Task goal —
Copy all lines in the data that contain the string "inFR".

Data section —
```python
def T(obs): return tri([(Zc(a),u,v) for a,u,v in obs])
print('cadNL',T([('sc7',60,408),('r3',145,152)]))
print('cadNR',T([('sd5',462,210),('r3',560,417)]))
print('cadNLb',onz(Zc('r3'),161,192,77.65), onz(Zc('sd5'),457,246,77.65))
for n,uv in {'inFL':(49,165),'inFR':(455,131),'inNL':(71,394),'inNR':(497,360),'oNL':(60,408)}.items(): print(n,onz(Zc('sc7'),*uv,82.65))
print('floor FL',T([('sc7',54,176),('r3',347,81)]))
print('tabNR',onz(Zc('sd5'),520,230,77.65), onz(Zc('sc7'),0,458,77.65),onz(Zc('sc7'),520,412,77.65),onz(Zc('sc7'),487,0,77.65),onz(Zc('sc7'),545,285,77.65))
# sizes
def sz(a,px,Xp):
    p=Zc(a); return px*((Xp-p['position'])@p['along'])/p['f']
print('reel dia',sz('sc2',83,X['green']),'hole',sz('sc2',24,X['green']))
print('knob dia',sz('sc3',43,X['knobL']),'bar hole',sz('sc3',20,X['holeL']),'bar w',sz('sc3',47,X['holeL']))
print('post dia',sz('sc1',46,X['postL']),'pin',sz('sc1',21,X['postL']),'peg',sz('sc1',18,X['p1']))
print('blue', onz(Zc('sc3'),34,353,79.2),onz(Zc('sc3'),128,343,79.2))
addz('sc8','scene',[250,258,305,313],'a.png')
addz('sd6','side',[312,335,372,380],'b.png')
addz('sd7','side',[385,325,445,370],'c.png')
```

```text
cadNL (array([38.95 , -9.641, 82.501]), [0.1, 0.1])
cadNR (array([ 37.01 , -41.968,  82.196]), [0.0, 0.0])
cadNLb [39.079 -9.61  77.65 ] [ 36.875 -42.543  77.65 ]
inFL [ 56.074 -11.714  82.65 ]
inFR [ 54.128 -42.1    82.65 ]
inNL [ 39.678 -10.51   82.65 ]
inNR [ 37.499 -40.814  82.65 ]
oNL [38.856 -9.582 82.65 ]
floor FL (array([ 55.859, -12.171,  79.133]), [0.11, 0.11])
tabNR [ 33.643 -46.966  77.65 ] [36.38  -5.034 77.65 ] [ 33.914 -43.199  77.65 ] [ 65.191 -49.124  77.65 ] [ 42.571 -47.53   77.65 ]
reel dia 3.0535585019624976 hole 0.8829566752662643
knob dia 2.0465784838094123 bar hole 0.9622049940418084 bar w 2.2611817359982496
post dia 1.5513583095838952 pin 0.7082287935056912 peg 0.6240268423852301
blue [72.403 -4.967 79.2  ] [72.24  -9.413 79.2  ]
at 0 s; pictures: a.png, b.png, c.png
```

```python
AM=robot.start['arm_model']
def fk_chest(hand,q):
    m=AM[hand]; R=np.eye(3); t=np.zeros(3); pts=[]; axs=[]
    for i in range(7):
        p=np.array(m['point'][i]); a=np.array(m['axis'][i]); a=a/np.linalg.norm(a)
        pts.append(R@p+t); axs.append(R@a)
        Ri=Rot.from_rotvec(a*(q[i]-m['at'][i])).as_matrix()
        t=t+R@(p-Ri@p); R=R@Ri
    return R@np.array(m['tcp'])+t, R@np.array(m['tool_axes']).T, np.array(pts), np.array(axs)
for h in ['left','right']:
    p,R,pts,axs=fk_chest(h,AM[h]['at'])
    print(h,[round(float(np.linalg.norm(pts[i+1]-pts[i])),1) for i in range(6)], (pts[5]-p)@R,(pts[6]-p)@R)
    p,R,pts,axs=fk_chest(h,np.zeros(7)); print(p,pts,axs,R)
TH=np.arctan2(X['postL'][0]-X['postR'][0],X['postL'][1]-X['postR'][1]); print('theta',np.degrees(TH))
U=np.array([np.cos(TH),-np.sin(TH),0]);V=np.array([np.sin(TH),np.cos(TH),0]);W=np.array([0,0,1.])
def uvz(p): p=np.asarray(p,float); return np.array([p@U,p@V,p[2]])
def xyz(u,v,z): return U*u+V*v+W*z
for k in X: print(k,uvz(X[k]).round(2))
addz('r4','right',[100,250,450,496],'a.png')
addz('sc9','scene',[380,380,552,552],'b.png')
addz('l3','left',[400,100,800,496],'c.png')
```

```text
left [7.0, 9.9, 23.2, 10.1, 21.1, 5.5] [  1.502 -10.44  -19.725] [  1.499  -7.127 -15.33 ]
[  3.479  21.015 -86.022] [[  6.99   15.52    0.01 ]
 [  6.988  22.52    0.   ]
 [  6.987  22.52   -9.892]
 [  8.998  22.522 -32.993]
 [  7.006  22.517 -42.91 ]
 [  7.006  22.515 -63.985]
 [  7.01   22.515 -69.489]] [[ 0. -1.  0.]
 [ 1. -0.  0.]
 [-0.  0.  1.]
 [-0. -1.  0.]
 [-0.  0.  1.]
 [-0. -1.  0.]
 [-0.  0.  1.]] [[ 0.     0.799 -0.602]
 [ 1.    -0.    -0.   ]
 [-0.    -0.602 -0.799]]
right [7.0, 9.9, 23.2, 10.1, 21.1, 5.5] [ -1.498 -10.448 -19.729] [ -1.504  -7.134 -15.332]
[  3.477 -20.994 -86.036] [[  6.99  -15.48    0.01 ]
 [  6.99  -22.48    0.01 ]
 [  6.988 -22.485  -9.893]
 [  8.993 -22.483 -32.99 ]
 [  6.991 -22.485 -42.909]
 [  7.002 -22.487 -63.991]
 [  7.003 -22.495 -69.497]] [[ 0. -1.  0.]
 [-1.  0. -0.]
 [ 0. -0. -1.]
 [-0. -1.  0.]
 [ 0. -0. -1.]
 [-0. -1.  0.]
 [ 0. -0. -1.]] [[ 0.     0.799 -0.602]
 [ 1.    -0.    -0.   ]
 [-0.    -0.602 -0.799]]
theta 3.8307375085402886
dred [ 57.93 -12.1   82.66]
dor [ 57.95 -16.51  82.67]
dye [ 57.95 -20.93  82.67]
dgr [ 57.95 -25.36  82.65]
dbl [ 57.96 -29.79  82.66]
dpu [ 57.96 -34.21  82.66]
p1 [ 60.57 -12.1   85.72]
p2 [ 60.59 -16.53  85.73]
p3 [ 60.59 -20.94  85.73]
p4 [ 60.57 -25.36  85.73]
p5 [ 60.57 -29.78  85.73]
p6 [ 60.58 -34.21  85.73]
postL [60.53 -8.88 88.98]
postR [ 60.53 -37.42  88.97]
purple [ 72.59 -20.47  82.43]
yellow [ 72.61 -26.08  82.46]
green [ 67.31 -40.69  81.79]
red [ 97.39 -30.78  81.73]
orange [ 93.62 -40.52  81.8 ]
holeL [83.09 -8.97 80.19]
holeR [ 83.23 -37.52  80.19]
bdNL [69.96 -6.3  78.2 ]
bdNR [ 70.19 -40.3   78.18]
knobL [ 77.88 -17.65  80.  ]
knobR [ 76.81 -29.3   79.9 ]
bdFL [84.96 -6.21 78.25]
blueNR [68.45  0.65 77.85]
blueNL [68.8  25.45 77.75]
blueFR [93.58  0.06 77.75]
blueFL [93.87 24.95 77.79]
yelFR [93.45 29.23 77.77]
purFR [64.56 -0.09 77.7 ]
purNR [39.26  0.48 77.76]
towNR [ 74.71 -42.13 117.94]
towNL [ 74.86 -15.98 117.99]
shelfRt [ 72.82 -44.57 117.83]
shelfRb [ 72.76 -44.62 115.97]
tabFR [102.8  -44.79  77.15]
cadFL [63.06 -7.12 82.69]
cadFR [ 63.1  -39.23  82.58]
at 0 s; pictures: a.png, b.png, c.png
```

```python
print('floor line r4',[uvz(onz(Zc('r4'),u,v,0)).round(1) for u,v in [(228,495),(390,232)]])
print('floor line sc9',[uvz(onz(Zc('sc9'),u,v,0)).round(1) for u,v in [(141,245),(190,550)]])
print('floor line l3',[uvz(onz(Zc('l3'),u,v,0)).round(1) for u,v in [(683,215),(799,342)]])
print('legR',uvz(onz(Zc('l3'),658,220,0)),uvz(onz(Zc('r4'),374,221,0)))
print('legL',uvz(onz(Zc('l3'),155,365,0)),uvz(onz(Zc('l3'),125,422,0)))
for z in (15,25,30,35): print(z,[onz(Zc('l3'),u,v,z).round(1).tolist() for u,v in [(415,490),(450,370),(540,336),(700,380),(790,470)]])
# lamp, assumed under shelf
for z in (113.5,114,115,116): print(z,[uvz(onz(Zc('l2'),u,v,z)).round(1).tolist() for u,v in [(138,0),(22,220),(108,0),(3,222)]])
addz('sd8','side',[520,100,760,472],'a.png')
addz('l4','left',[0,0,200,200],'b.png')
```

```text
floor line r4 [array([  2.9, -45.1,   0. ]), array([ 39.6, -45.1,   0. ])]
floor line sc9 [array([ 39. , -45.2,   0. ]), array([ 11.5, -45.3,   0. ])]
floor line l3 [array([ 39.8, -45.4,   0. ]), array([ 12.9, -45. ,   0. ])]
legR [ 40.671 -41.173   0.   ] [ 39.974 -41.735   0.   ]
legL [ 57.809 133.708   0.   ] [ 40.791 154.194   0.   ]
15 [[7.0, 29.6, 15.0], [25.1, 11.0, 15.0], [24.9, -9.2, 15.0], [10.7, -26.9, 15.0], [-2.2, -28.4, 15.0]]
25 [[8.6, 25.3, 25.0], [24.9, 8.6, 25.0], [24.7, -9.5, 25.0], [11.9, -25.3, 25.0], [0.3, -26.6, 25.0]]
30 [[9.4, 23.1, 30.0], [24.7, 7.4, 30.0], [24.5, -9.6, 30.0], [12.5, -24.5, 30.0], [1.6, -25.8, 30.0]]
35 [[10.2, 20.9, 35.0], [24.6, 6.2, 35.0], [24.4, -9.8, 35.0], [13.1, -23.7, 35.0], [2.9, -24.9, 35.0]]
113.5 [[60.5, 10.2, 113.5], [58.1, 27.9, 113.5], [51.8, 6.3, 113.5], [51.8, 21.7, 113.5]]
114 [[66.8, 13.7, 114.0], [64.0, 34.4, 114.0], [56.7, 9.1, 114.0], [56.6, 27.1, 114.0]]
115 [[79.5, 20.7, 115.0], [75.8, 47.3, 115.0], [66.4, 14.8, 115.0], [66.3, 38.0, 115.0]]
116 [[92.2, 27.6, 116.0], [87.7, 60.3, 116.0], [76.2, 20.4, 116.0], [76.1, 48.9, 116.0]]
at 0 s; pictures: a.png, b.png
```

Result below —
for n,uv in {'inFL':(49,165),'inFR':(455,131),'inNL':(71,394),'inNR':(497,360),'oNL':(60,408)}.items(): print(n,onz(Zc('sc7'),*uv,82.65))
inFR [ 54.128 -42.1    82.65 ]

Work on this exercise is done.